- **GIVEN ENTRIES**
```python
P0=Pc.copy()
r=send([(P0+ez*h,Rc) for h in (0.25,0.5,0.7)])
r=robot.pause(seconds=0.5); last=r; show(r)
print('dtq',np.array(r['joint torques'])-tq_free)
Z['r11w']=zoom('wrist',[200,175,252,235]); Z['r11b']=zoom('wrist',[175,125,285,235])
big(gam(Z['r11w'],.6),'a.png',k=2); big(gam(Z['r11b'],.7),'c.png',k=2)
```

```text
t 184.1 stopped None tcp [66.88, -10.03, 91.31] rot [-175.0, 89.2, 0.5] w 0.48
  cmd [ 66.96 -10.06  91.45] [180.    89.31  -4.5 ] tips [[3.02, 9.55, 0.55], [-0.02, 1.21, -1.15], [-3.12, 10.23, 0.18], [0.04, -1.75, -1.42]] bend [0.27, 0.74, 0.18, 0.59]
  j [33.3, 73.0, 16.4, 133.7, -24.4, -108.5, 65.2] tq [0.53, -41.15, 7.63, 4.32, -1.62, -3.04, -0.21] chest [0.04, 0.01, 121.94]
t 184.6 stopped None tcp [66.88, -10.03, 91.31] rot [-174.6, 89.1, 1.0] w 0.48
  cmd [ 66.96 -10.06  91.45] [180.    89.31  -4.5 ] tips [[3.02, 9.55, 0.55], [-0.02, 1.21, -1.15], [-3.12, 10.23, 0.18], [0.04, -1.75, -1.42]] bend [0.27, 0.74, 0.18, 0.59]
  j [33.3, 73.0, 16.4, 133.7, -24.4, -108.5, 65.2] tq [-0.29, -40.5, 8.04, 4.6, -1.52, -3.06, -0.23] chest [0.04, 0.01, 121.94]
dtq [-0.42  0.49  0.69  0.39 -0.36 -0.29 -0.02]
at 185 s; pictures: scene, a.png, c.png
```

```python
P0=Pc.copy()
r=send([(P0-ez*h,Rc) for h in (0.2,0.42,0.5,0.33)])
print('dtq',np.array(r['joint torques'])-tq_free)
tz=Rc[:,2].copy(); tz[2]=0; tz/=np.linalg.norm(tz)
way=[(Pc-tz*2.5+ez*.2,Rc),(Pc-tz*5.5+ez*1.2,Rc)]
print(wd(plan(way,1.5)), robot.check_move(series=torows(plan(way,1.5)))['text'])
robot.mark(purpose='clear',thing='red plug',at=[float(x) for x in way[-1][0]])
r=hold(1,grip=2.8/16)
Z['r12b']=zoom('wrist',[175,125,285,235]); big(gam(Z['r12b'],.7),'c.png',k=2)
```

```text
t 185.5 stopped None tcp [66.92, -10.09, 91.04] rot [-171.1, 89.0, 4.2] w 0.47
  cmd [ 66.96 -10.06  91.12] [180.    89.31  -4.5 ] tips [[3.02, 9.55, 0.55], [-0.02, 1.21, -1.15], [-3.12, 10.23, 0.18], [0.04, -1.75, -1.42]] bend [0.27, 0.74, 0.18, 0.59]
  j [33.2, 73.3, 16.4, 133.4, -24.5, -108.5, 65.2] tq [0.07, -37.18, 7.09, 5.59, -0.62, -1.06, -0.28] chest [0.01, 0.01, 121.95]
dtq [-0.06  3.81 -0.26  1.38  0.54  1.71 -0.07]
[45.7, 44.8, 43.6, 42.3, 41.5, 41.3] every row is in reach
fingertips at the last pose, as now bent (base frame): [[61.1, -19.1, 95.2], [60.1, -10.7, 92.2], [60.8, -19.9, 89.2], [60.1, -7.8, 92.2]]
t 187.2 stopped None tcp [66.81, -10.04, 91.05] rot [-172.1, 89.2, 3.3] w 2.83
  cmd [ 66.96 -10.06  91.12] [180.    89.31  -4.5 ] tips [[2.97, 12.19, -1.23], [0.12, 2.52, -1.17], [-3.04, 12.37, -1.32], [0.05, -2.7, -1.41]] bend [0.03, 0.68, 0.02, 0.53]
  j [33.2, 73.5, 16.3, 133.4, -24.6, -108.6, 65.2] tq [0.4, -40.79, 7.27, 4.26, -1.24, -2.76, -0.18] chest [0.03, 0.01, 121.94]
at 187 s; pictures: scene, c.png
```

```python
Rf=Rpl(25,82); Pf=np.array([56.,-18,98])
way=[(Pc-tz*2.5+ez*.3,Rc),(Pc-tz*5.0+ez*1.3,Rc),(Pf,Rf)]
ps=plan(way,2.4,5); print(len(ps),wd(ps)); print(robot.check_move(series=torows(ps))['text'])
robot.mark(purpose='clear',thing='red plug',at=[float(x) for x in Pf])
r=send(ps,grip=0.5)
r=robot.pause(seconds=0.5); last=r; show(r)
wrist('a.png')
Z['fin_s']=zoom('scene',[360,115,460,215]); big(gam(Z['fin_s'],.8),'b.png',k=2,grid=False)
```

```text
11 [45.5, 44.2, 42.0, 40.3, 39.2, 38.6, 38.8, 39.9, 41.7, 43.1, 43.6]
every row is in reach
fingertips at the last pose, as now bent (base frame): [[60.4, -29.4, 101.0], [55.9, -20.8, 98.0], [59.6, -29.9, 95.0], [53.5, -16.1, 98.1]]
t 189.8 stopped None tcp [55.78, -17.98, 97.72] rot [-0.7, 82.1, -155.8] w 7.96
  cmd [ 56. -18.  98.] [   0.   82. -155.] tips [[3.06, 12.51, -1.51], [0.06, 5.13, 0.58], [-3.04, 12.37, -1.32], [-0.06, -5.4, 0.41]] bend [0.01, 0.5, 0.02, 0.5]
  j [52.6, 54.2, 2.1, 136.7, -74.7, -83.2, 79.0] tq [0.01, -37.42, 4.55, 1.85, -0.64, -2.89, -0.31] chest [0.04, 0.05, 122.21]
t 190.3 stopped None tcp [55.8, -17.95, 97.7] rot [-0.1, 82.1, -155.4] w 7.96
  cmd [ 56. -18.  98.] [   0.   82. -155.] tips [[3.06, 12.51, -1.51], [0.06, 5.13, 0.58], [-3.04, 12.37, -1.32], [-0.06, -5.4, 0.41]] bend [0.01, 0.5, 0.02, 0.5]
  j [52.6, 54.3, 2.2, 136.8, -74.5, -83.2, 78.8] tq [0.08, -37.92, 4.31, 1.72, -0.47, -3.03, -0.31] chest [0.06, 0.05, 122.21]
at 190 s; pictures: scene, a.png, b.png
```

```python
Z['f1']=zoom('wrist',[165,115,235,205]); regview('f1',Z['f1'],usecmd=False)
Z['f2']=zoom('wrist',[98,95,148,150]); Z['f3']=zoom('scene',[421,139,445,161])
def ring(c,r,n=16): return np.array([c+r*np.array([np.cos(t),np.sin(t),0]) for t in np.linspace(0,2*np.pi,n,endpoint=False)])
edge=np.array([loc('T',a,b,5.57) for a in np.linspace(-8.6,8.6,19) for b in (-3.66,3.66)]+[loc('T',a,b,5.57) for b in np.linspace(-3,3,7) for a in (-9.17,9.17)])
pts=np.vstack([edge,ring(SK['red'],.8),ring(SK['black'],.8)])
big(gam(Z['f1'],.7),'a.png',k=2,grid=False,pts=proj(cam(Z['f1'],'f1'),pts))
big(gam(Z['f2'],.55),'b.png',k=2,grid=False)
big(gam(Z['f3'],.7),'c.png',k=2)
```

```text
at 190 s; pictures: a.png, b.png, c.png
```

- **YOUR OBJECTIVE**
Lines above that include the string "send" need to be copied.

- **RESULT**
r=send([(P0+ez*h,Rc) for h in (0.25,0.5,0.7)])
r=send([(P0-ez*h,Rc) for h in (0.2,0.42,0.5,0.33)])
r=send(ps,grip=0.5)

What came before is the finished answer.